L'avènement de la mécanique rationnelle et son application à la mécanique céleste, avec la cosmologie de Kepler et de Galilée, ont quelque peu modifié les choses en montrant des phénomènes naturels gouvernés non pas par une volonté impénétrable de Dieu mais par des lois accessibles à la raison humaine ; mieux, par des lois mathématiques qui semblent produites par la raison.
Qu'on pense comme Galilée que l'univers est un livre dont la langue est les mathématiques, ou bien comme Poincaré que les mathématiques sont la langue de l'homme quand il étudie la nature, Dieu a changé de statut. Il a commencé par devenir mathématicien, puis il a disparu progressivement, remplacé par les physiciens - mathématiciens eux-mêmes -, dès lors qu'ils pouvaient s'en passer. Dans tous les cas, la garantie de l'unité de la loi morale et de la loi naturelle n'était plus Dieu créateur-législateur, mais la raison humaine. D'où cette période des grandes idéologies du XIXe siècle, où la raison devait découvrir les règles de conduite et d'organisation de la société, en harmonie avec les lois de la nature.

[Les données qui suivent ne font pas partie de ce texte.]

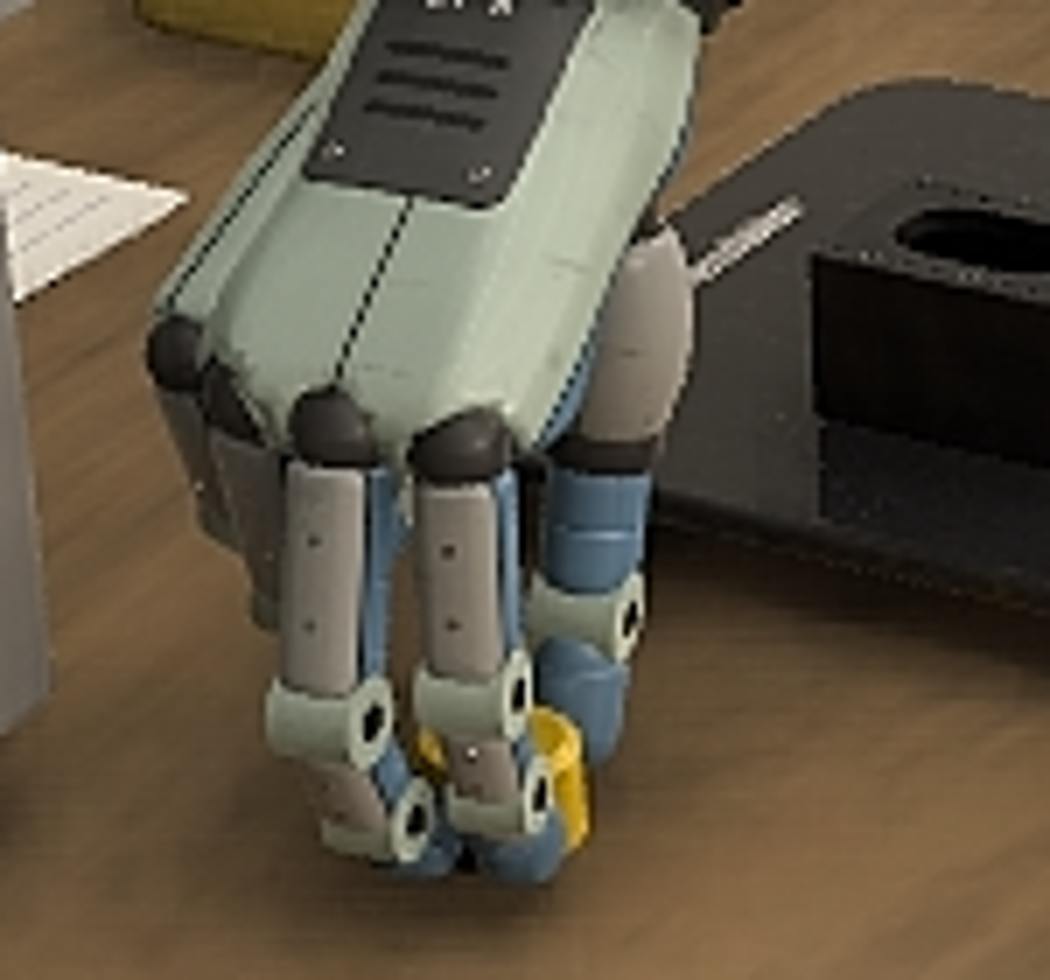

Aujourd'hui, tout cela est terminé. Ces idéologies ont échoué, et le libre exercice de la raison critique a abouti à l'échec de la raison elle-même pour fonder une éthique individuelle et sociale. Aussi en est-on arrivé à un état très particulier, spécifique de la civilisation occidentale en ce point-ci de son histoire. Dans cet état, tandis que les lois de la nature sont de mieux en mieux déchiffrées et maîtrisées par cette forme particulière d'exercice de la raison qu'est la méthode scientifique, on se résigne à ce que cet exercice ne soit pratiquement d'aucun secours pour le vécu individuel et social, l'élaboration et la découverte d'une éthique."
Henri Atlan, Entre le cristal et la fumée, Éditions du Seuil, 1979, pp. 273-274.